It's good to see the old characters, especially Wong's long-conflicted scientist, and Goldblum's "chaos expert” Ian Malcolm, one of the better characters Goldblum has played. Isabella Sermon is given a compelling arc as young human clone Maisie Lockwood, and DeWanda Wise steals some scenes as a new character who aids the others with her flying skills. As for the others? These movies have used Chris Pratt in the wrong way—as a lunkheaded action hero who doesn't get to be funny or charming. Pratt often has chemistry with female co-stars, but doesn’t with Howard.

It doesn’t help that the action scenes are terrible. It’s been a great year for action-adventure cinema, with Ambulance, Top Gun: Maverick and RRR breaking new ground with filmmaking technique. The action sequences in Dominion look like crap, especially a shaky-cam-dependent trip through the streets of Malta. After watching something as exciting as the final mission in Maverick, especially the way it actually makes sense in terms of spatial continuity, it’s hard to go back to something incoherent like this.
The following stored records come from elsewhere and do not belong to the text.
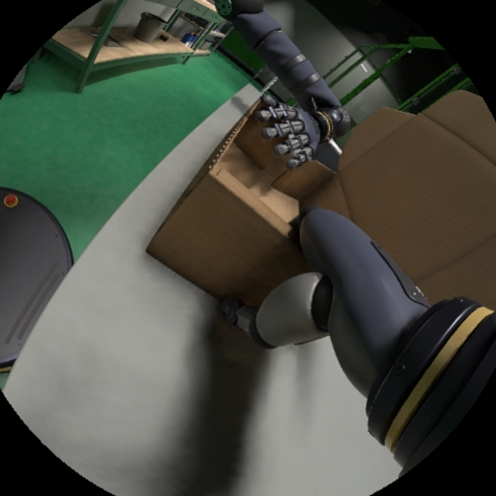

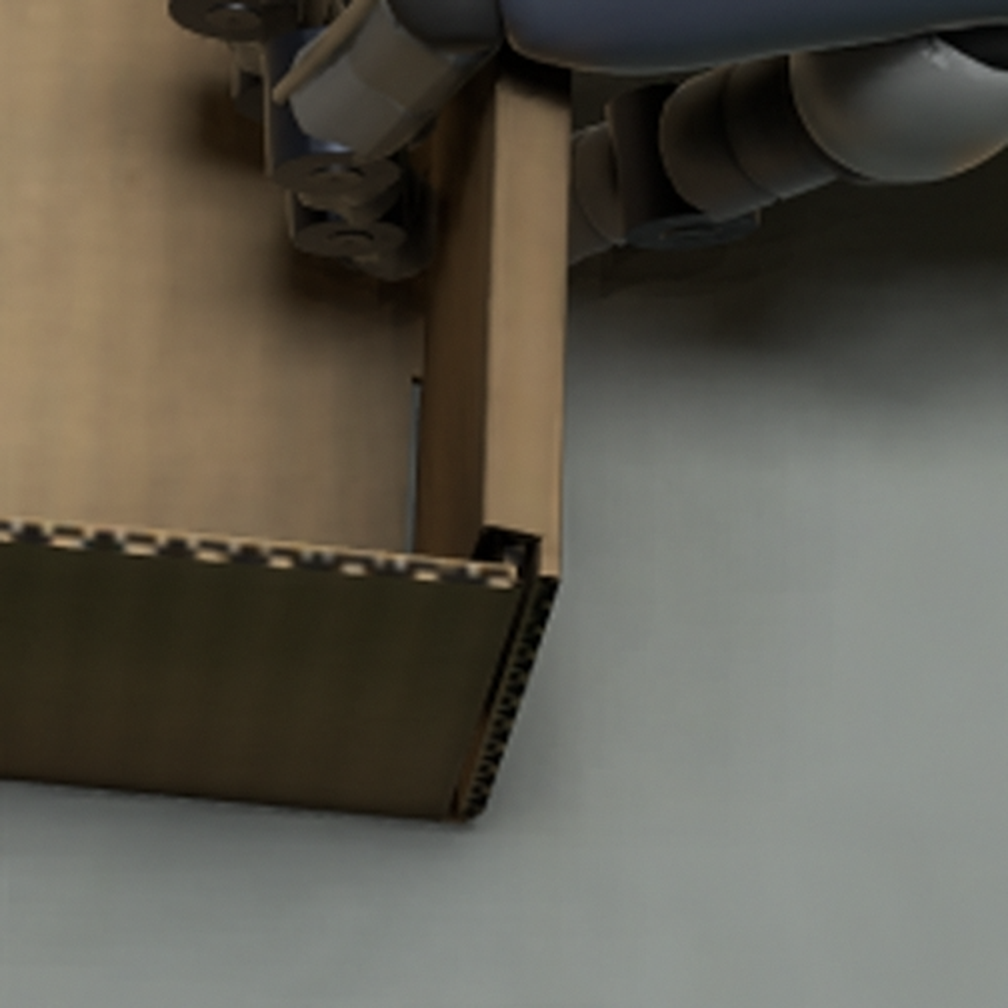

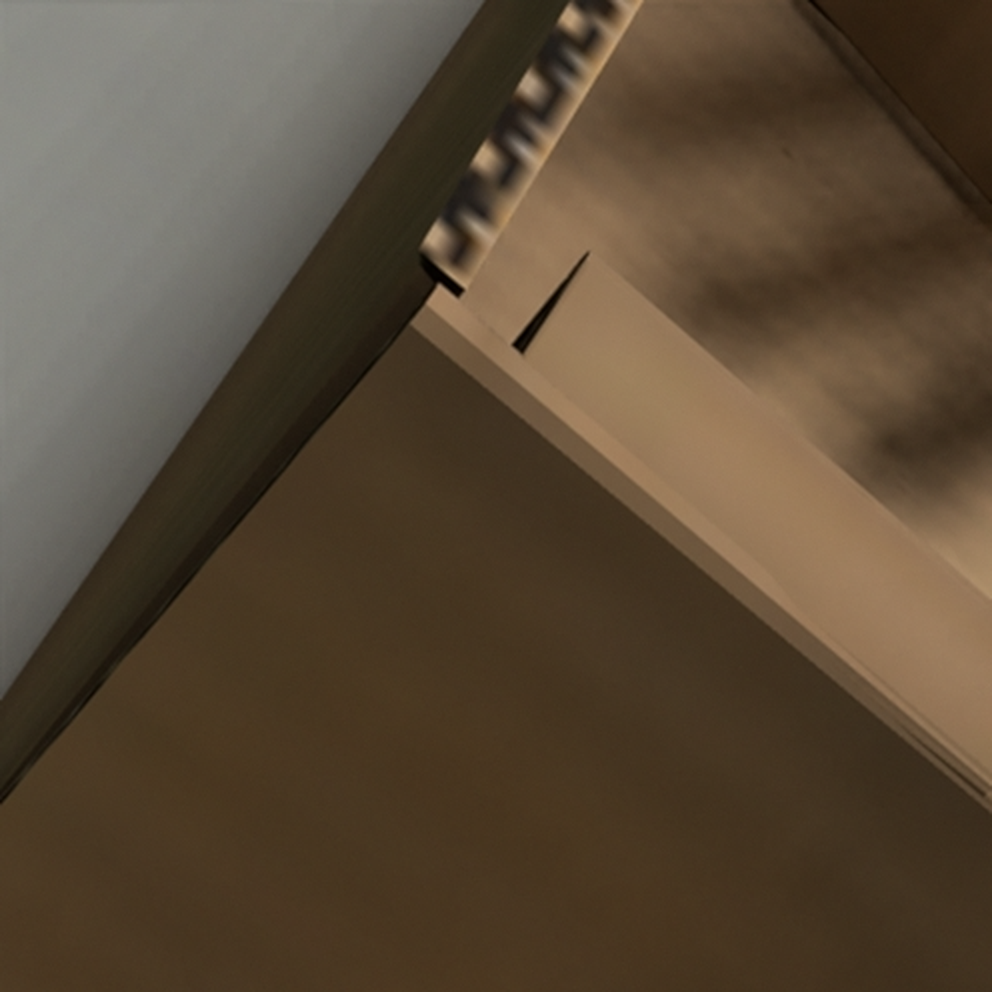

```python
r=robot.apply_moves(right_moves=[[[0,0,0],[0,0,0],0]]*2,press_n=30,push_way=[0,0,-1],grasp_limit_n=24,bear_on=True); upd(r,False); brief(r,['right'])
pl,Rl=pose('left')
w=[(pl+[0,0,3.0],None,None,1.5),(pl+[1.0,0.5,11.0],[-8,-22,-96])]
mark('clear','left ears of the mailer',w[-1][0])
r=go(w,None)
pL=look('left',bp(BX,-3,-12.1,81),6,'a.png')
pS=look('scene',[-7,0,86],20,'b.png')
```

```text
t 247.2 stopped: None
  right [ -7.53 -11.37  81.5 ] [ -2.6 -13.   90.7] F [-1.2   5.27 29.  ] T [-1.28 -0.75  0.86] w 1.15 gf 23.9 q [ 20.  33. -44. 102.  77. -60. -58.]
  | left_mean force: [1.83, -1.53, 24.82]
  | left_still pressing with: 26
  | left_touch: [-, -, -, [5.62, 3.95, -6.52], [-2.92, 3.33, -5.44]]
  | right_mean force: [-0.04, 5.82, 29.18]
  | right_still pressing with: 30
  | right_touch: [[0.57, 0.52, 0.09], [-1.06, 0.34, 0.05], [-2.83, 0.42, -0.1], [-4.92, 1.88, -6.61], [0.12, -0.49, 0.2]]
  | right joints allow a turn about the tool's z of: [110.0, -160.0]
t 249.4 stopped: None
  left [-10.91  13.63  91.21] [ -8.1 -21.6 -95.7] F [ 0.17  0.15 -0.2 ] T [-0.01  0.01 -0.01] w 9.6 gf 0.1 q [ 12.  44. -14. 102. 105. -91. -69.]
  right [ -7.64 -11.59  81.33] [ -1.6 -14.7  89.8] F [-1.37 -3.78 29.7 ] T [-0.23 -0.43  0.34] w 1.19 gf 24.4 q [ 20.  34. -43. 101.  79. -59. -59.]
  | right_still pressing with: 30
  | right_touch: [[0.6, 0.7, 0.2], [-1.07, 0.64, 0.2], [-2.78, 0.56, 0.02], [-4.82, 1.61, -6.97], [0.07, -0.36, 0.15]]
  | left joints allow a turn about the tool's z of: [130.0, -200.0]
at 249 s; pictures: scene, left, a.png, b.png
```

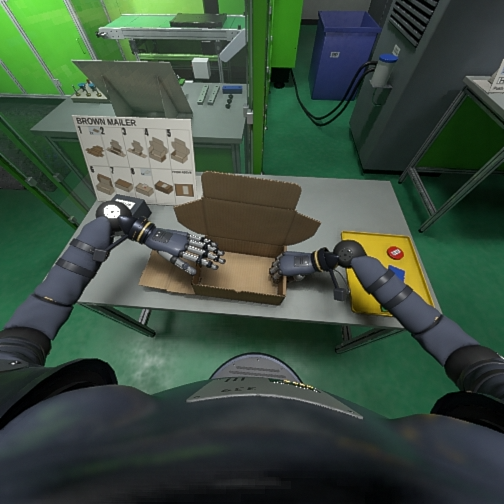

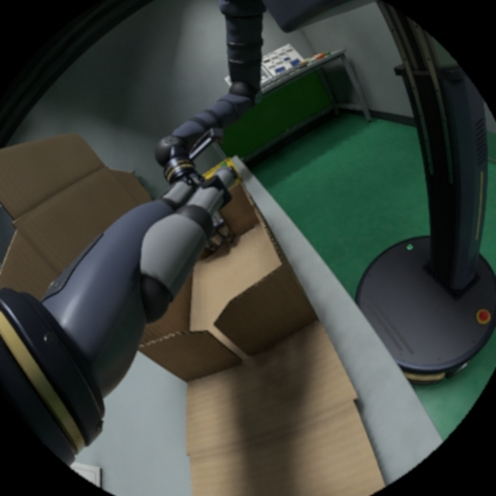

The plotting isn't much better. I never cared why the characters were going from one location to another, and groups of characters keep disappearing for long stretches. And shades of Star Wars: The Rise of Skywalker—a film that Trevorrow, at one point, was slated to direct— Dominion takes a massive revelation from the second movie and retcons it out of existence. While also raising some bizarre ethical questions that the film’s not prepared to address. There's some half-assed satire of Silicon Valley, as the evil corporation's lair looks a lot like Apple Park, and its villainous CEO (Campbell Scott) bears more than a passing resemblance to Tim Cook. And while we're going to get movie villains based on Elon Musk for the next 10-15 years, Dr. Lewis Dodgson doesn't have much in common with Musk, even if he does have a Hyperloop.

Jurassic Park: Dominion was in production for a long time; it started filming in February of 2020, broke for quarantine, and started again under stringent conditions. Those conditions inspired another movie, Judd Apatow's misbegotten comedy The Bubble, which already debuted on Netflix this spring. The Bubble is one of the few movies this year that's worse than Dominion.